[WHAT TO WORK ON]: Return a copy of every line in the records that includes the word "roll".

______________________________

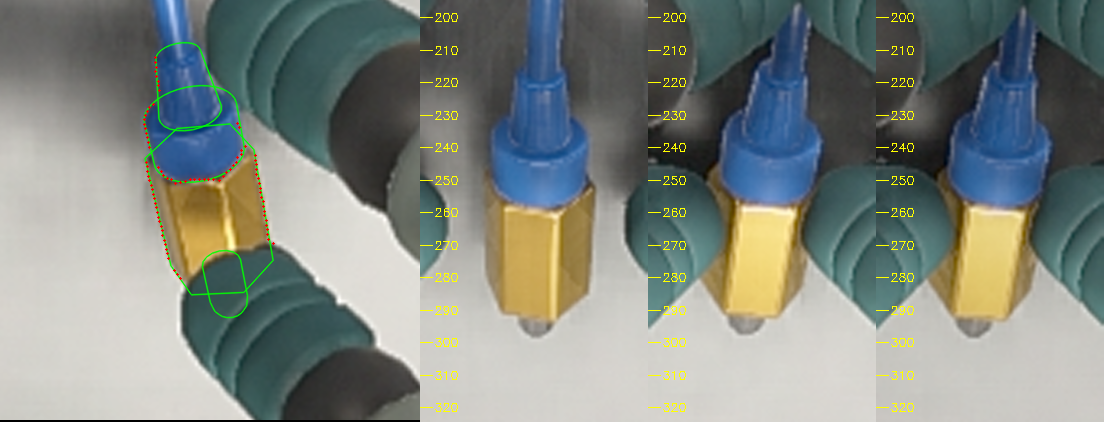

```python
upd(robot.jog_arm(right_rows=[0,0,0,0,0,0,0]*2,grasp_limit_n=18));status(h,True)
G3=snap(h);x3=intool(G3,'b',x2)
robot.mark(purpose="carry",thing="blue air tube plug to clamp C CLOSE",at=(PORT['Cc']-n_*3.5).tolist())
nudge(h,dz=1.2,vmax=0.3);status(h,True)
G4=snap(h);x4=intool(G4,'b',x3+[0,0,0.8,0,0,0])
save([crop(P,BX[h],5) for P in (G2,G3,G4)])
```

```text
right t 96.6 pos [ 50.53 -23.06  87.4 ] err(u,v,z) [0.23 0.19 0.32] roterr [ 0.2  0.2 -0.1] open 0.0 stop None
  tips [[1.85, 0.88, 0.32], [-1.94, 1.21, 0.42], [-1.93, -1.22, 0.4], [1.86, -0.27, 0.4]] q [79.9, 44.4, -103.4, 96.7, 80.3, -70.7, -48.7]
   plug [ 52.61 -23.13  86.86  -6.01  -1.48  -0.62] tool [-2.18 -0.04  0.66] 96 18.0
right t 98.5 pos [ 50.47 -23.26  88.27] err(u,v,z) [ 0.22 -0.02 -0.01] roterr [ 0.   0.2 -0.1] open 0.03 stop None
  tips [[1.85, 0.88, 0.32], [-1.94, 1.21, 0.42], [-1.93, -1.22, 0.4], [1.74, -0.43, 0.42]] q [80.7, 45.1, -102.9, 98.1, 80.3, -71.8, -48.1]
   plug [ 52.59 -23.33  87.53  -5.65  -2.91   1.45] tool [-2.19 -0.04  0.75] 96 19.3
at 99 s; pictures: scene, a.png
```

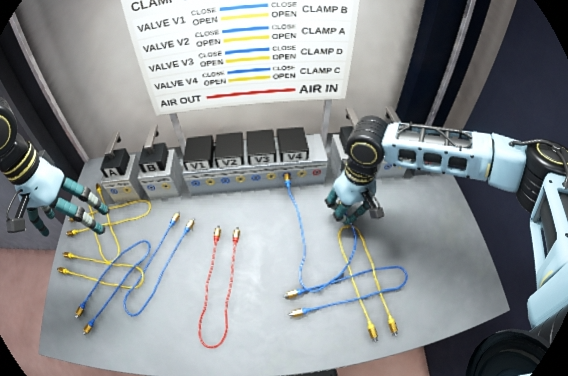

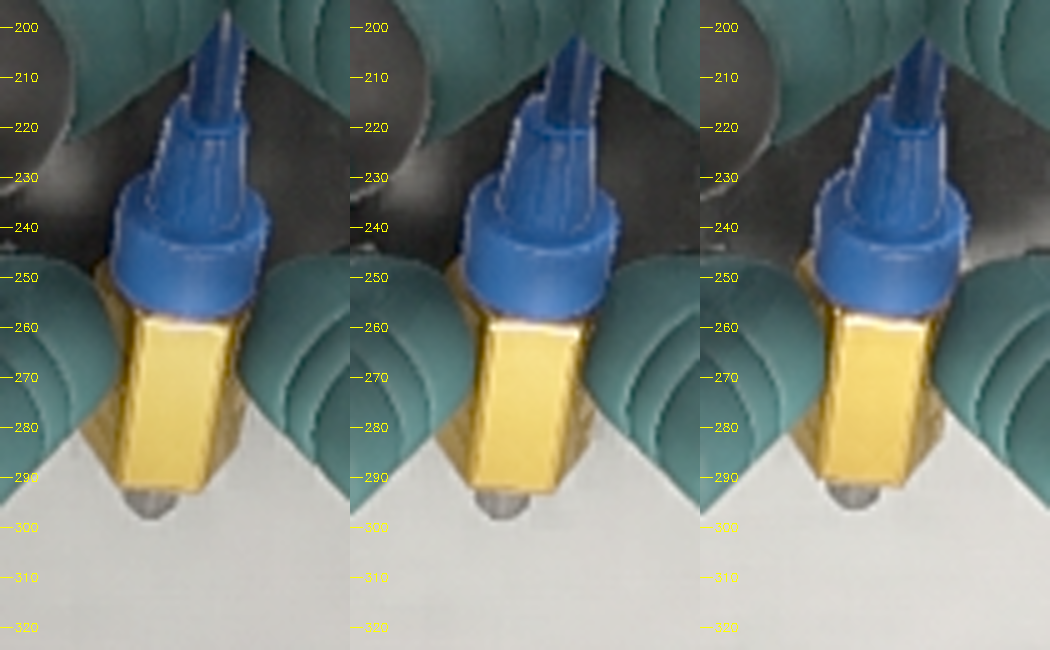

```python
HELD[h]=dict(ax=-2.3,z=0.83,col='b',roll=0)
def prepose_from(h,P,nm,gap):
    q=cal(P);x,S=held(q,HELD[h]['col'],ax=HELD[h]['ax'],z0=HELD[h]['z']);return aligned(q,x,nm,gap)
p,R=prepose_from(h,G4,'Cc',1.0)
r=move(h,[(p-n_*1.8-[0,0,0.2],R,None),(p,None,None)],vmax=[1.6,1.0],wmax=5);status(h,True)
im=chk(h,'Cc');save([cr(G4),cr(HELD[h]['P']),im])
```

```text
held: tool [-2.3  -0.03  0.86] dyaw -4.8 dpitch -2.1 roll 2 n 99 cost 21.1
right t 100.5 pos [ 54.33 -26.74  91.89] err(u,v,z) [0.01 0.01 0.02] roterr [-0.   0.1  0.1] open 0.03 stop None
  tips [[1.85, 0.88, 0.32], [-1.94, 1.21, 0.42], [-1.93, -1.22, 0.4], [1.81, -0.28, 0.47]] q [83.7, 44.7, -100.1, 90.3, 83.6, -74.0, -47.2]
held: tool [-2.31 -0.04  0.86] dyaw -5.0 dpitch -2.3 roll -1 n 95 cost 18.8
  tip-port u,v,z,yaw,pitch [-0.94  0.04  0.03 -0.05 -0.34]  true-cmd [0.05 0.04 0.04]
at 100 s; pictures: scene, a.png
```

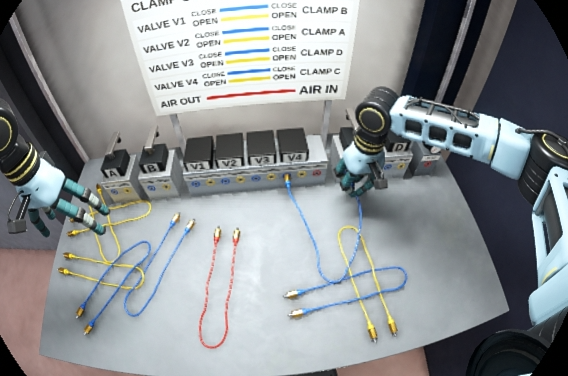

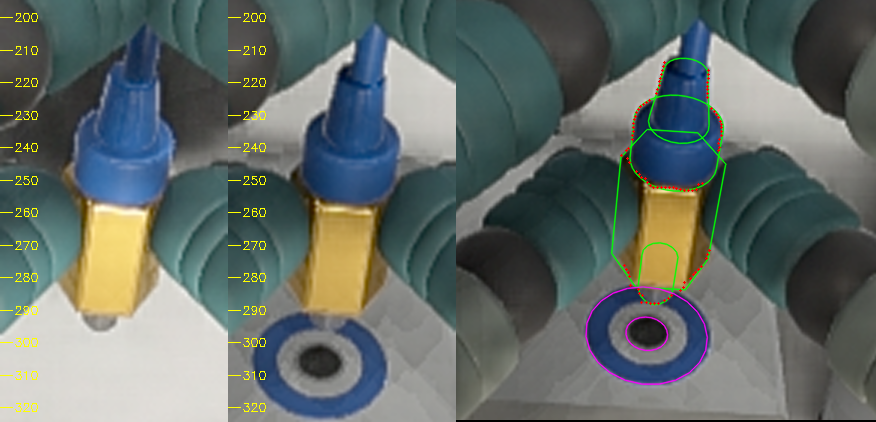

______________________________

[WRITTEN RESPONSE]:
HELD[h]=dict(ax=-2.3,z=0.83,col='b',roll=0)
held: tool [-2.3  -0.03  0.86] dyaw -4.8 dpitch -2.1 roll 2 n 99 cost 21.1
held: tool [-2.31 -0.04  0.86] dyaw -5.0 dpitch -2.3 roll -1 n 95 cost 18.8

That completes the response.